The COVID-19 pandemic is a once-in-a-century event (at least we hope so!) that has changed the way we work, play and live our lives in general. For residents of co-ops, condos, and HOAs with shared amenities, or where many common areas are used for ingress, egress, and passing between spaces, consideration must be given to making these zones as safe as possible for residents without requiring a complete overhaul or renovation at costs prohibitive to the community. The challenge facing boards is to identify fixes that will minimize risk without putting the community into a financial bind at a time when many individual residents are struggling with their own money worries.
According to Sara Ianniciello, director of design for Whitehall Interiors, a Manhattan-based interior design firm, “Some moves can be made without the cost of a total makeover, renovation, or rebuild. They include a simple paint job in a shared amenity space using antimicrobial paint, swapping out old plumbing fixtures for new ones that are touchless yet still match the interior aesthetic. Another possibility is providing visible but discreetly placed, perhaps partially concealed, cleaning product stations. Communities can also add trash bins in an integrated and neat fashion. Place them inside base cabinets and pantries. Even spreading out chairs at a communal table will help with social distancing.”

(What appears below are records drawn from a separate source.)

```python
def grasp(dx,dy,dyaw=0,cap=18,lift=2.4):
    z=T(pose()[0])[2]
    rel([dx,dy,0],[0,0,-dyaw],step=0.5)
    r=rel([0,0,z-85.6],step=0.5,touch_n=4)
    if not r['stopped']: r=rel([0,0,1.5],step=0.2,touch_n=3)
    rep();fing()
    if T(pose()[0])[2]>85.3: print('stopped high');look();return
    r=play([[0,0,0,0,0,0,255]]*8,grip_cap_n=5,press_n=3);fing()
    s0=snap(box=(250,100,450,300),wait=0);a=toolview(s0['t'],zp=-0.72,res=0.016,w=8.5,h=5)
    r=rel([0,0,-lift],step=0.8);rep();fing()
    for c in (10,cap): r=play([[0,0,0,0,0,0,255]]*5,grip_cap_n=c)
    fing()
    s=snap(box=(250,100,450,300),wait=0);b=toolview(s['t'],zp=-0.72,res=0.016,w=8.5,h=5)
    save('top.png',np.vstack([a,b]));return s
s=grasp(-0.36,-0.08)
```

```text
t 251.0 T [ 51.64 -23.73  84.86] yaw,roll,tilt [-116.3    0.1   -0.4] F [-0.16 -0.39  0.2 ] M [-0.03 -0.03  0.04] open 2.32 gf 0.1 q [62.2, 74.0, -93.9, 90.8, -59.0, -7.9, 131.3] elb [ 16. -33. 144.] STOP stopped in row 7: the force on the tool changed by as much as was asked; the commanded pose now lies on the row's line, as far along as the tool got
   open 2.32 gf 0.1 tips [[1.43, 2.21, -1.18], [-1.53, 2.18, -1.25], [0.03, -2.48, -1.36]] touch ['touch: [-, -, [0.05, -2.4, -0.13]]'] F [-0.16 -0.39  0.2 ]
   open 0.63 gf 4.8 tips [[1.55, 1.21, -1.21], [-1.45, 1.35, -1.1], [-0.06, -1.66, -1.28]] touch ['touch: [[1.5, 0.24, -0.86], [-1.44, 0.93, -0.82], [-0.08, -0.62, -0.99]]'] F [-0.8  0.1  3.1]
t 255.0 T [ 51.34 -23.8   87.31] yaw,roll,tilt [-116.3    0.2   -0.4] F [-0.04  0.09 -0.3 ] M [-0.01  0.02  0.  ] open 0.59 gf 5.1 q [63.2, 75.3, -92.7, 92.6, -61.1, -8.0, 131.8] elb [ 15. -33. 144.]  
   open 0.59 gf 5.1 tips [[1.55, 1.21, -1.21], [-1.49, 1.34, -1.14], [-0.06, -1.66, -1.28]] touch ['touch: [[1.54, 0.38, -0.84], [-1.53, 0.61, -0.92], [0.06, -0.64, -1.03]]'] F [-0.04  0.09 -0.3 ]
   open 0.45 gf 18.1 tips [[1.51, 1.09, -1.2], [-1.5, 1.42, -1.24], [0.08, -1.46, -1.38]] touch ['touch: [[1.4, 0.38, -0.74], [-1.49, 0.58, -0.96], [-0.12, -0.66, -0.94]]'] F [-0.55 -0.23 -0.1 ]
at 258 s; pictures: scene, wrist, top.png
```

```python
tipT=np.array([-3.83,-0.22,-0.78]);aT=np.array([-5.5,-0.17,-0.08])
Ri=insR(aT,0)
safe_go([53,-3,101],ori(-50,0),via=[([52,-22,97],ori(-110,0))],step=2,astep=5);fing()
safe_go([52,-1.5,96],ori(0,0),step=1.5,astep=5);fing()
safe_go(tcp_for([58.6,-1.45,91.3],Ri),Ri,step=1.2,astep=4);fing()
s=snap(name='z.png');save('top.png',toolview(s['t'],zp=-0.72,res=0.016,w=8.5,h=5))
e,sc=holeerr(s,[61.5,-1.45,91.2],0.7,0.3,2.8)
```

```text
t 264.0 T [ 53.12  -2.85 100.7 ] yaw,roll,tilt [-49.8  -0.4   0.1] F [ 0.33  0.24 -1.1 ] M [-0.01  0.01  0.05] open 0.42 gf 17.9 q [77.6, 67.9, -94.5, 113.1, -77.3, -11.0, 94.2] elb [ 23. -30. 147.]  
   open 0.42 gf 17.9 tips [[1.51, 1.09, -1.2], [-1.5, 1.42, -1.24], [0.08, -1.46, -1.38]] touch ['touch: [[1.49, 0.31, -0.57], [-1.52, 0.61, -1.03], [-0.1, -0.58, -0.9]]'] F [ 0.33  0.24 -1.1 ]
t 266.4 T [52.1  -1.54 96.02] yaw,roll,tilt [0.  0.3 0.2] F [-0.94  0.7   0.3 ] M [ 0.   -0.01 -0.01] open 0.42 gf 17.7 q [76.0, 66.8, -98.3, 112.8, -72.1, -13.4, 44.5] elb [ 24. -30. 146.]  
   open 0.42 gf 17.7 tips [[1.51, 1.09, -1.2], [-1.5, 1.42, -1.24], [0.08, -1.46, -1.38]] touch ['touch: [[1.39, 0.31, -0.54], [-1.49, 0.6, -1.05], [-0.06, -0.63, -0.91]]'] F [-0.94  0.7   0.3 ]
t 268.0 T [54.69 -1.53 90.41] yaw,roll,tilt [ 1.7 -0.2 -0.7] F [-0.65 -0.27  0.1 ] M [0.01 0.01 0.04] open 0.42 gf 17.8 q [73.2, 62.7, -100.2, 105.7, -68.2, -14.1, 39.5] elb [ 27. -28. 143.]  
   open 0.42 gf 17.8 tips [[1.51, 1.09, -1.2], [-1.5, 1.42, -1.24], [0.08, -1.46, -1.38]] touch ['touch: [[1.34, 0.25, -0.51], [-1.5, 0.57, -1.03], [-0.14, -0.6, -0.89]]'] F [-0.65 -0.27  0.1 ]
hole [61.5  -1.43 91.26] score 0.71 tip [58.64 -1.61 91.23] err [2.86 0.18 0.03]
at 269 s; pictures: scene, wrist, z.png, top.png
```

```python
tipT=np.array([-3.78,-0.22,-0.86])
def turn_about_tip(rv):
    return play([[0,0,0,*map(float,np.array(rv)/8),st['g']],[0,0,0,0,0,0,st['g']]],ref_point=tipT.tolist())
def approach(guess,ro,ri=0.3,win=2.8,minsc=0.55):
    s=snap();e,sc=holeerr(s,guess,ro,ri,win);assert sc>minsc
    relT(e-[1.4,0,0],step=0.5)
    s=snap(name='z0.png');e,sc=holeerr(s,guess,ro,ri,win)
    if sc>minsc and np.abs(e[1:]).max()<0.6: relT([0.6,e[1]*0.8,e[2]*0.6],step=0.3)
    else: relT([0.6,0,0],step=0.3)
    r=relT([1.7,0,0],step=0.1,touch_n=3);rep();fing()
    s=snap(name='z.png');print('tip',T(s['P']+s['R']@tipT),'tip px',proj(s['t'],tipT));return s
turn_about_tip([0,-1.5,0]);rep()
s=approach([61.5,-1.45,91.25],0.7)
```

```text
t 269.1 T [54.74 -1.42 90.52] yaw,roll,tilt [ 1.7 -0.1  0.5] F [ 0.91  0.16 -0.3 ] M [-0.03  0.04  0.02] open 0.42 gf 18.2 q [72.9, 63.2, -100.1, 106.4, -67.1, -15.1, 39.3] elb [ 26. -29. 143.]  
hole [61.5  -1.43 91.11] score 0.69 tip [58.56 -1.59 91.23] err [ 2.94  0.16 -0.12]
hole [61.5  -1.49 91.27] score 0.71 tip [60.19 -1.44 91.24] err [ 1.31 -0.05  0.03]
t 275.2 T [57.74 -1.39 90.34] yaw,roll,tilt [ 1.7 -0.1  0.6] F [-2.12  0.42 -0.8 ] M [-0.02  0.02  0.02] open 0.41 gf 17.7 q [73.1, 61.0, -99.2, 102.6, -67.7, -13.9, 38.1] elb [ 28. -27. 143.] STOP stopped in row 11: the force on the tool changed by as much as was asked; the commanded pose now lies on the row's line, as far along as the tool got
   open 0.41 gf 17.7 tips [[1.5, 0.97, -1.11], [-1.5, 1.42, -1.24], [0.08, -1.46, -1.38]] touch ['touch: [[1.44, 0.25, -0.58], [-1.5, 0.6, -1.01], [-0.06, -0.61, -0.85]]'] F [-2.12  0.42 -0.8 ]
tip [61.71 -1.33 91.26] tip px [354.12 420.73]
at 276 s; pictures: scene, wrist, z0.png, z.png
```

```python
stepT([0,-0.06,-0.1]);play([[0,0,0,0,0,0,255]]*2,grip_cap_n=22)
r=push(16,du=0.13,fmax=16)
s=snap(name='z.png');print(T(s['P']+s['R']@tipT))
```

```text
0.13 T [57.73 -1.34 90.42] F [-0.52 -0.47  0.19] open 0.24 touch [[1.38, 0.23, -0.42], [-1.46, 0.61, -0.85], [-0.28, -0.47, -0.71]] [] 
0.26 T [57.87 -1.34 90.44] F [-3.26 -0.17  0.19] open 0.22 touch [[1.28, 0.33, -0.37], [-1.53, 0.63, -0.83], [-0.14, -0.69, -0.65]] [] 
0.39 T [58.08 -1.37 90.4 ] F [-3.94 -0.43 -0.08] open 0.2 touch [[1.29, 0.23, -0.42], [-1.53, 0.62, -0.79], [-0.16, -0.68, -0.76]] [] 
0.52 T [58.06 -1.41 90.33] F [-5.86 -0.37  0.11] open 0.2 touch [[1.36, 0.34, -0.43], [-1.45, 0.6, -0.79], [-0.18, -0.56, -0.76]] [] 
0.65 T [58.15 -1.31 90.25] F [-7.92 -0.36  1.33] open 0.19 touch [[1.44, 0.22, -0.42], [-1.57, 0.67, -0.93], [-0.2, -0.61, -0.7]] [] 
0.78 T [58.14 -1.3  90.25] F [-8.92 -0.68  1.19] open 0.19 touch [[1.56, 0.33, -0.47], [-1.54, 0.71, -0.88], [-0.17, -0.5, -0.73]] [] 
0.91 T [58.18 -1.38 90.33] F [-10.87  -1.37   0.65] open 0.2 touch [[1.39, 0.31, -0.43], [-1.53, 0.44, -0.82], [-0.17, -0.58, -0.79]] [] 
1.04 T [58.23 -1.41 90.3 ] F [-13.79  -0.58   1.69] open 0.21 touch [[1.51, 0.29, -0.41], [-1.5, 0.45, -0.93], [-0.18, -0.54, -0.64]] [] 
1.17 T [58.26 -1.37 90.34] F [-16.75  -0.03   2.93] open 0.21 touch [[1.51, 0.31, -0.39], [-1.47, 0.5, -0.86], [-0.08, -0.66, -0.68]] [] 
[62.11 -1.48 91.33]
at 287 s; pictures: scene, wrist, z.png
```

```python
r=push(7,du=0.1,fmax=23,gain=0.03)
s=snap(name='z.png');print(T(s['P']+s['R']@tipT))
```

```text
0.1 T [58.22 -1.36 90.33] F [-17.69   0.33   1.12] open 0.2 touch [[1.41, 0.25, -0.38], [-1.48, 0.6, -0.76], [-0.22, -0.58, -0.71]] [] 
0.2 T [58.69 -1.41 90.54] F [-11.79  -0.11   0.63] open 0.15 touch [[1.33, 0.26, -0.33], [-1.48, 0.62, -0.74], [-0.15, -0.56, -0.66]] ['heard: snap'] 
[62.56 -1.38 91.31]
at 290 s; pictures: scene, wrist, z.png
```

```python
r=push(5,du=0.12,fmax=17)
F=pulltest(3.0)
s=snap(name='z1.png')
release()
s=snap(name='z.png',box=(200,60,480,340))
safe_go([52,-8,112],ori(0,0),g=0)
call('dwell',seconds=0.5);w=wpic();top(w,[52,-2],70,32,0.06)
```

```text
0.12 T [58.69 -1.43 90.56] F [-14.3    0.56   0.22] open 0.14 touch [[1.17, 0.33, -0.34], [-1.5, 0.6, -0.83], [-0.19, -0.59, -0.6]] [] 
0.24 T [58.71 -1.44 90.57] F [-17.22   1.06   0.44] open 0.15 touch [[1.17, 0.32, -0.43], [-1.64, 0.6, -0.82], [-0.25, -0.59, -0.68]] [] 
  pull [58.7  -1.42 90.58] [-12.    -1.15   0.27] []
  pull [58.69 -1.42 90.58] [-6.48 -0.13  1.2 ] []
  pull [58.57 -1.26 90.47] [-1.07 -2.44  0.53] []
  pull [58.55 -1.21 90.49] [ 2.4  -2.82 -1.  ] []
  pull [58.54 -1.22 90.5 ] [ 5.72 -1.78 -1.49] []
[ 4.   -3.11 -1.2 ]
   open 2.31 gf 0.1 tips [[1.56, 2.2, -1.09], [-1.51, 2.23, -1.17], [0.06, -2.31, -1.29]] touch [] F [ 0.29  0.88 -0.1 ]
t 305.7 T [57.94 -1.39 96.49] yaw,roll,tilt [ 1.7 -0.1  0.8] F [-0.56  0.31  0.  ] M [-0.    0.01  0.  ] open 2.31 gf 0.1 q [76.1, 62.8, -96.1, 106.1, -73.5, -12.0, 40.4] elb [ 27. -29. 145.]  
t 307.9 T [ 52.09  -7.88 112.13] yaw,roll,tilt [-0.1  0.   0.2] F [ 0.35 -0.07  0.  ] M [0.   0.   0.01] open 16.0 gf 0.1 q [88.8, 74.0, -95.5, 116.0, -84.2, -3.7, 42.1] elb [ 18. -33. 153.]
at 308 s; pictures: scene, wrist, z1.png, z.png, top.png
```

Perhaps not surprisingly, residents and boards alike are particularly skittish about elevators when it comes to avoiding exposure to COVID-19. An MD who preferred to remain anonymous elaborated on this for The Cooperator: “The critical consideration is how contained a space is. Outside is always better than inside, relative to COVID-19 exposure,” he explains. “Elevators are of particular concern. Say someone is carrying the virus, they sneeze in the elevator, exit, and you enter immediately thereafter. The microbes may be present for some time on the surfaces of the elevator. Touching the floor buttons or walls could expose you to the virus.”
Considering the high amount of traffic in and out of elevators, and the necessity of touching surfaces in order to operate them, what possibilities are there to protect residents, especially when vertical transportation is unavoidable? The same problem exists with other doors and entry points that require residents to touch buttons and pads to gain entry.
According to Ianniciello, “An investment in retrofitting shared amenity space entry doors to have touchless keycard entries will be well worth it, and will help tenants feel safe and healthy.” If a community is going to invest funds in long-term safety measures, this may be the critical choice to make.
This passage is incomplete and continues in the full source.